Der Machtkampf der Matriarchin

HERZOGENAURACH - Seit gut einem Jahr will Maria-Elisabeth Schaeffler die Kontrolle bei Continental an sich reißen. Jetzt erreicht der Streit einen neuen Höhepunkt: Continental-Chef Neumann muss wohl gehen
Maria-Elisabeth Schaeffler überlässt nichts dem Zufall. Schon gar nicht bei den Geschäften ihrer Schaeffler-Gruppe. Einmal die Woche trifft sich die Eigentümerin des fränkischen Autozulieferers mit Geschäftsführer Jürgen Geißinger zum Abendessen.
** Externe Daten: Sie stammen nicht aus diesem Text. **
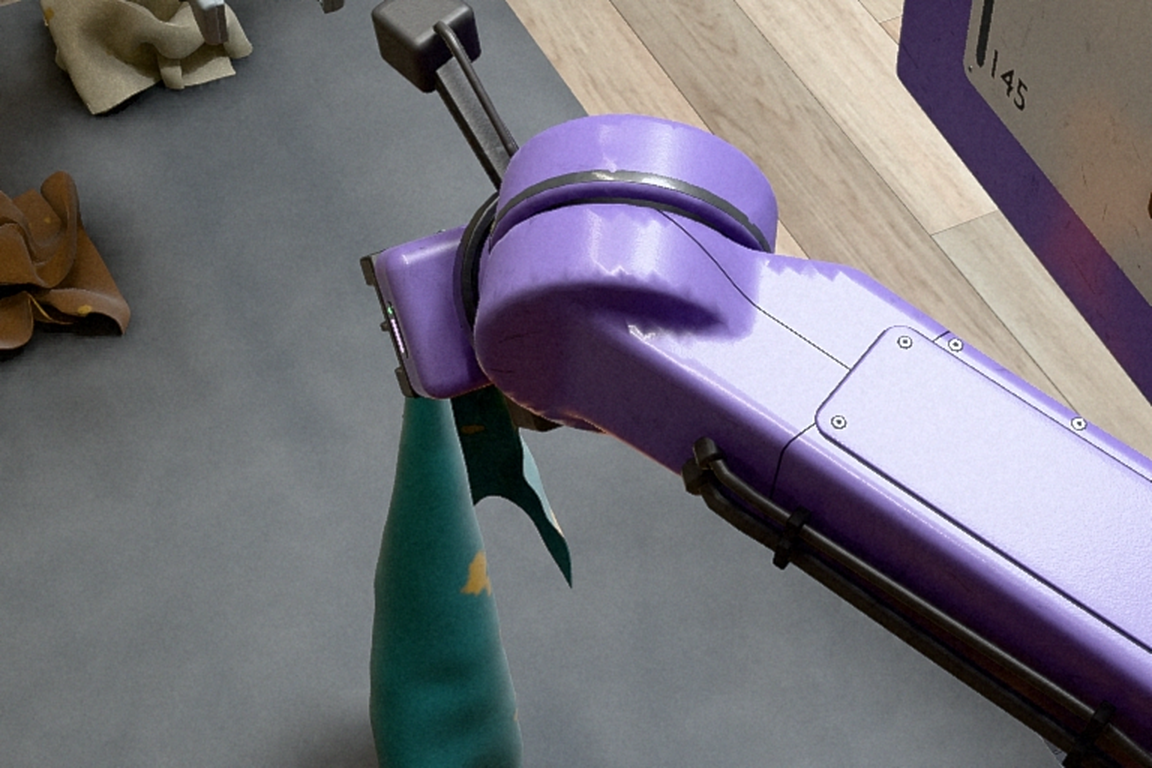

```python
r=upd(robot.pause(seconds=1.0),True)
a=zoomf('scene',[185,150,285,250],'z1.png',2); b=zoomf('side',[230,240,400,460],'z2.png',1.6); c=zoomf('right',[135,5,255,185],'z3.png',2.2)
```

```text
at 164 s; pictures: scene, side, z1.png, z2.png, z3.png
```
Da besprechen sie, was bei Schaeffler geplant ist.
Die 67-Jährige dürfte daher auch bestens über den dramatischen Putschversuch informiert gewesen sein, der sich jetzt im Aufsichtsrat des niedersächsischen Zulieferers Continental abspielte – und mit dem der Machtkampf der beiden Firmen einen neuen Höhepunkt erreicht hat.
Wie lief der Putschversuch ab? Am Donnerstagabend wollte Aufsichtsratschef Rolf Koerfer Continental-Chef Karl-Thomas Neumann ablösen lassen. Koerfer ist ein Schaeffler-Mann. Er zog alle zehn Vertreter der Conti-Eigentümer auf seine Seite. Dennoch scheiterte der Plan. Die Arbeitnehmerseite war geschlossen gegen Neumanns Ablösung. Neumann bleibt vorerst im Amt.
Was hat Schaeffler gegen Neumann? Vor gut einem Jahr hat Schaeffler die Mehrheit am viel größeren Continental-Konzern übernommen – und sich dabei finanziell überhoben. Seitdem tobt ein Machtkampf, wer im neuen Konzern das Sagen hat. Neumann warf jetzt den Franken vor, die Vorschläge Continentals zu einer Fusion zu blockieren. Maria-Elisabeth Schaeffler und Jürgen Geißinger hätten „in erheblichem Maße“ den Unternehmenswert von Continental zerstört. Tatsächlich hat die Conti-Aktie seit Juli 2008 zwei Drittel an Wert verloren.
Wie wahrscheinlich ist Neumanns Ablösung? Sie scheiterte daran, dass dafür eine Zwei-Drittel-Mehrheit im Aufsichtsrat notwendig ist. Am 12. August kommt der Aufsichtsrat erneut zusammen. Dann reicht eine einfache Mehrheit für die Ablösung. Die Arbeitnehmer fürchten: Neumann muss dann gehen. Als Nachfolger ist Schaeffler-Manager Elmar Degenhart im Gespräch. Das wäre ein Sieg für die Franken.
Kommt Schaeffler damit durch? Die Conti-Arbeitnehmer kündigten an, dagegen „notfalls 120000 Leute zu mobilisieren“. Die Gewerkschaft hat Niedersachsens Staatsregierung auf ihrer Seite. Dort ist man von Neumann überzeugt. Allerdings: Er wäre nicht der erste Conti-Manager, der den Machtspielen Maria-Elisabeth Schaefflers zum Opfer fällt. Sein Vorgänger Manfred Wennemer musste nach der Schaeffler-Übernahme gehen. Er hatte der Matriarchin vorgeworfen, ihr Vorgehen sei „egoistisch, selbstherrlich und verantwortungslos“.